Страх этот преобразил Мартеля. Откуда взялась эта настороженная, крадущаяся походка? Эта цепкость движений, этот прищуренный, неотрывный взгляд, способный подметить малейшую угрозу, малейшее движение, если бы только оно было.
Но мир, окружавший его, продолжал оставаться все в той же оцепенелости. Каменистые уступы все так же громоздились один на другой, уходя к пепельному горизонту.
Мартелю показалось, он увидел вдруг, как сквозь статичность этой картины проступает застывшее движение. Словно мгновение назад все это пребывало в некоем едином ритме и вдруг замерло, застыло на полутакте, полуслове.
«Разум Цеверы приветствует тебя», — вспомнил он слова, которые пришли на ум за мгновение до того, как он прочел их. И вторую фразу он тоже смог знать заранее. Не будь памяти Ральфа, он едва ли догадался бы избежать гибельного смысла, который несла последняя, третья фраза. Но память Ральфа ничего не говорила о ней, об этой последней фразе. Едва подумав об этом, Мартель спохватился и попытался уйти от этой мысли. Потому что, если фраза эта всплывет в сознании, ему будет уже не отгородиться от нее ни сомкнутыми веками, ни ладонями рук. Но, хотя он и пытался заставить себя думать о другом, мысль его продолжала работать все в этом же направлении.

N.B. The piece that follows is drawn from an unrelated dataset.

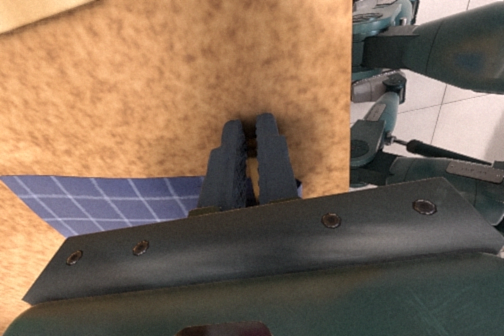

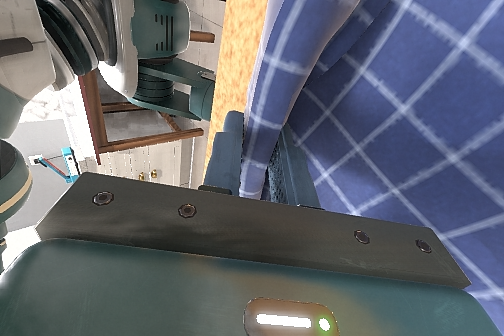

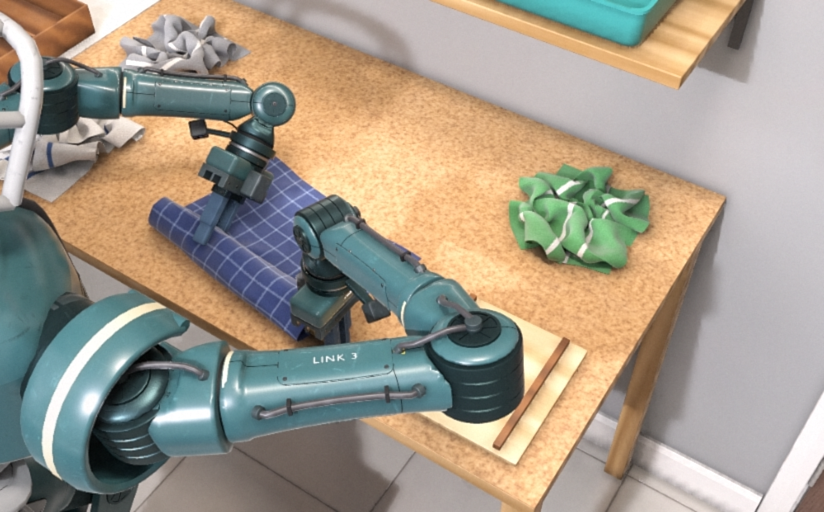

Окружив себя оболочкой силового поля, Мартель взмыл вверх, в тусклое небо, и стал медленно кружиться там. Он то опускался ниже, то снова взлетал кверху, замирая вдруг неподвижной точкой в самом зените. Отсюда, сверху, то, что выглядело бессмысленным нагромождением камней, имело, казалось, некую тайную логику. Линии, переходы и изгибы рельефа, сколь бы ни были они изломаны и асимметричны, были выдержаны в едином масштабе и не нарушали его. Понять скрытный смысл увиденного Мартель не мог. Так дикарь, увидевший печатный текст, может лишь догадываться, что это нечто большее, чем просто орнамент, но бессилен понять значение и смысл написанного.

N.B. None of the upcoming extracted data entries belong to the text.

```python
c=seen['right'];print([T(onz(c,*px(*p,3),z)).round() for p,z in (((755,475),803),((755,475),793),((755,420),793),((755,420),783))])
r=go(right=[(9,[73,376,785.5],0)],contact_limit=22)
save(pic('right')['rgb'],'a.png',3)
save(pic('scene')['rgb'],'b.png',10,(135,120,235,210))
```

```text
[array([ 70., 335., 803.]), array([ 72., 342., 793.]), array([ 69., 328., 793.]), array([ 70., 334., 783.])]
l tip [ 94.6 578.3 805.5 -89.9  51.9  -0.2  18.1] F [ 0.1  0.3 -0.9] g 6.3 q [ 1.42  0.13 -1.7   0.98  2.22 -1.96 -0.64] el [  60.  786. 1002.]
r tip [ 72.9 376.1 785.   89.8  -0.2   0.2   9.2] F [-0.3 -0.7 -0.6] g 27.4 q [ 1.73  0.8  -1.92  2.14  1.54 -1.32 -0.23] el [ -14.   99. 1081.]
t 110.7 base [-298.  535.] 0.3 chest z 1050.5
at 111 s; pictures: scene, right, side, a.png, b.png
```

«Разум Цеверы» молчал. Тщетно блуждал Мартель среди каменистых изломов, тщетно кружил в безрадостном, тусклом небе. Ничто не говорило о том, что он не один в этом пустынном мире. Мартелю не оставалось ничего, кроме как возвратиться на корабль.
Описав большую плавную дугу, он опустился возле шара. Роботы один за другим проползли, прошли, проскакали мимо него, втягиваясь в разверстое чрево корабля. Они завершили свое дело. Маяк утвердился над каменистой пустыней. Красной каплей, яркой точкой нарушил он монотонность пейзажа.

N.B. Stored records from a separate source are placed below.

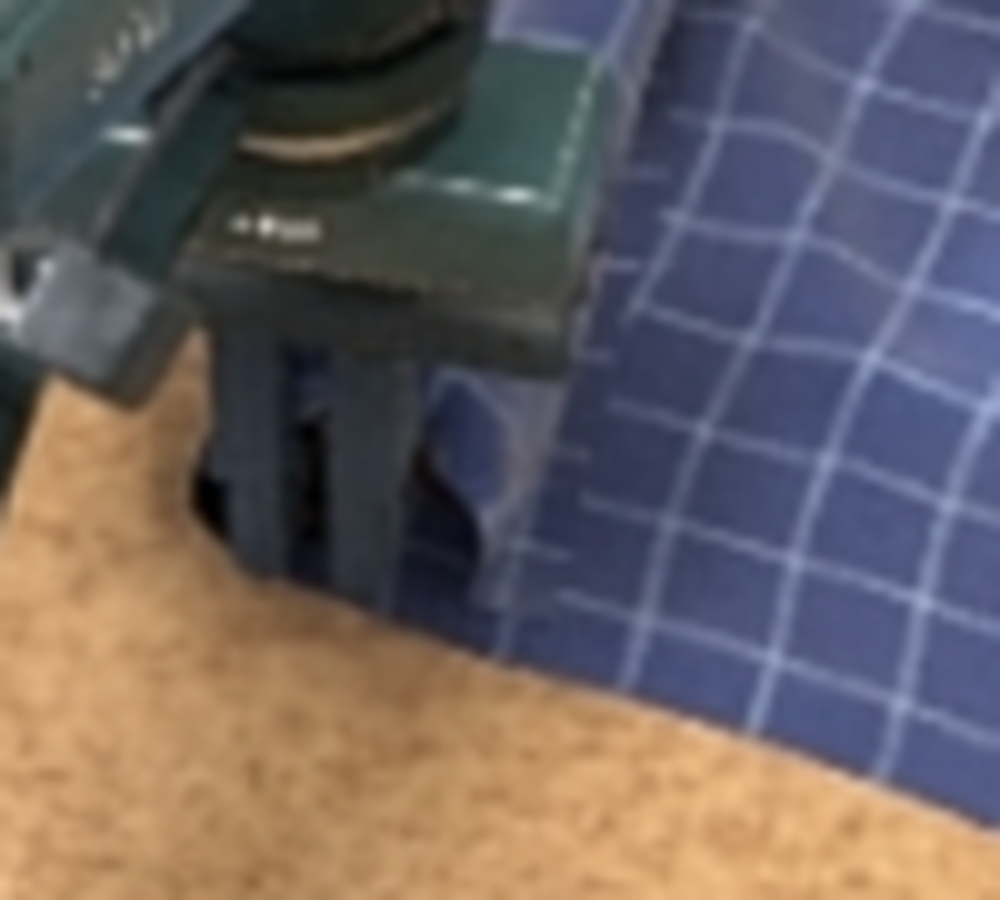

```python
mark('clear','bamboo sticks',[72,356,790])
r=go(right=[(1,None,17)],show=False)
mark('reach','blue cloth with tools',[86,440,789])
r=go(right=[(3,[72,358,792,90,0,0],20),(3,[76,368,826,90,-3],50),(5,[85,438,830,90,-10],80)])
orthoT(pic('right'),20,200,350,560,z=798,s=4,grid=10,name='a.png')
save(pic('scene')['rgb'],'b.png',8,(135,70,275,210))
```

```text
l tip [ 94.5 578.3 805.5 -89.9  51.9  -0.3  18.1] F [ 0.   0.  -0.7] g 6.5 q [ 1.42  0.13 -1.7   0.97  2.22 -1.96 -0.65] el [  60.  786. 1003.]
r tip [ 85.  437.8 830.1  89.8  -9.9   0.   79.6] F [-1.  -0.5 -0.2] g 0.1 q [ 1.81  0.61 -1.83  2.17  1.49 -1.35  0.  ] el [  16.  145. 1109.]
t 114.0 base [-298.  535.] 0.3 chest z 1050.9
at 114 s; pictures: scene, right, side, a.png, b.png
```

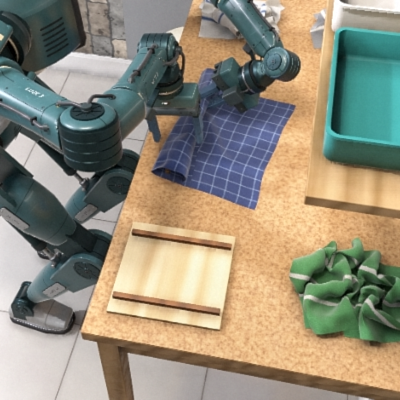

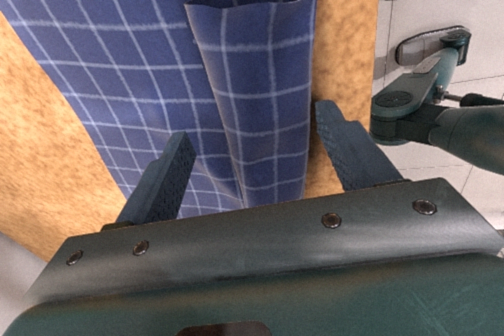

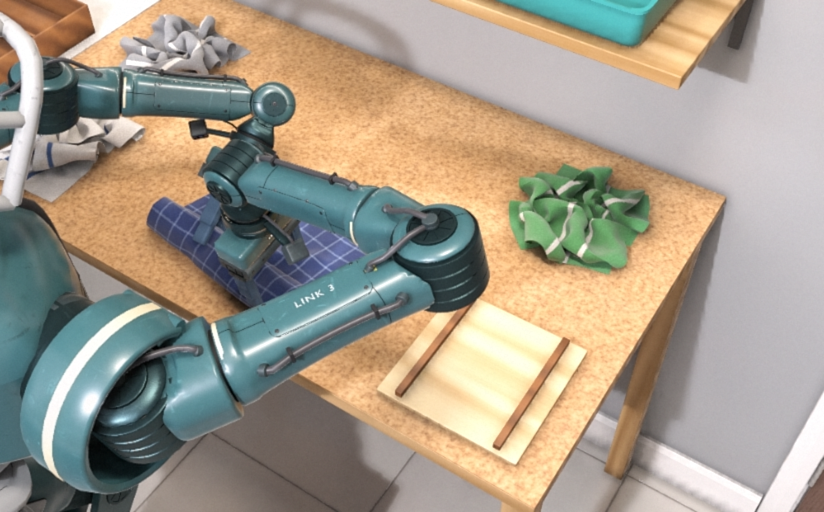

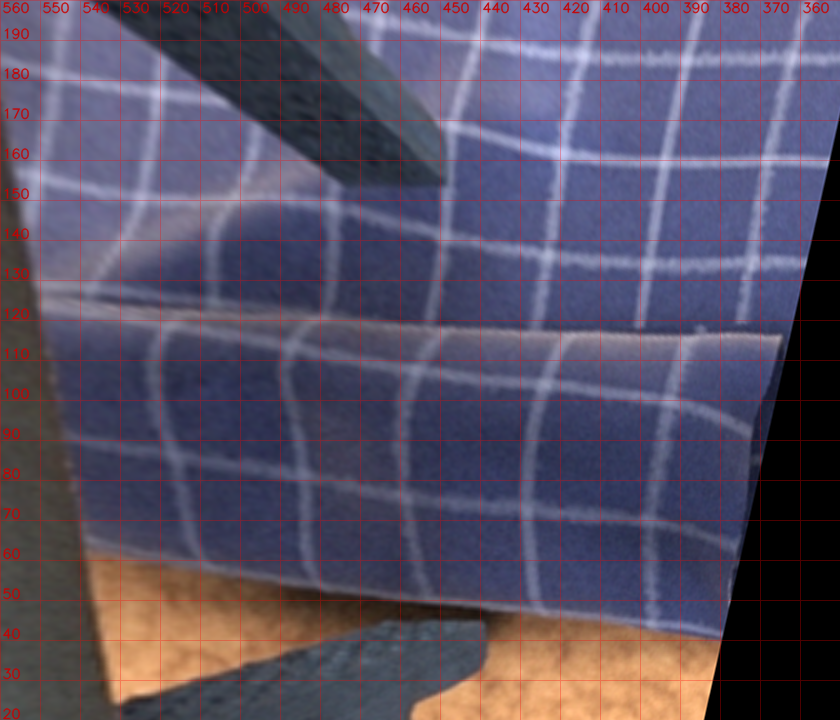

Мартель вошел в каюту и почувствовал усталость, желание лечь, закрыть глаза и ни о чем не думать. Он попытался стряхнуть странное оцепенение, которое волнами поднималось откуда-то из самых глубин его сознания, разорвать паутину каких-то смутных чужих мыслей, незнакомых голосов и лиц, всплывавших в памяти.
Вдруг знакомое чувство тревоги охватило его. Показалось, что кто-то находится на корабле. Мартель чувствовал это. Через мгновенье белым пламенем вспыхнули строки.
Но Мартель не видел их. Сквозь плотно сомкнутые веки он чувствовал только яркий свет, который то вспыхивал, то исчезал, чтобы через секунду появиться снова. Так продолжалось с минуту.
Убедившись, что строки пропали окончательно, Мартель решился открыть глаза.
Он бросился к пульту. Датчики, расположенные внутри корабля, как и в первый раз, не отметили ничего. Волнистые линии индикаторов мерно подрагивали у самой нижней черты. И только установленные снаружи…
Он едва успел закрыть глаза. Строки вспыхнули внезапно, и на этот раз не было чувства, которое предупредило бы его об этом. Хотя он отреагировал почти мгновенно, взгляд успел выхватить и запомнить три слова: «При обратной последовательности…»
Сжимая ладонями веки, он чувствовал сквозь них белый свет и ждал, когда это кончится. Но этому, казалось, не будет конца. Когда же строки, наконец, исчезли, Мартель не решился уже открыть глаза.
Повязка на глазах оградила от гибельных строк, которые пытался навязать ему «разум Цеверы». Со стороны он походил на человека, собравшегося играть в жмурки. Не было только видно его партнера. Но партнер был. И Мартелю казалось, он знает теперь, где искать его.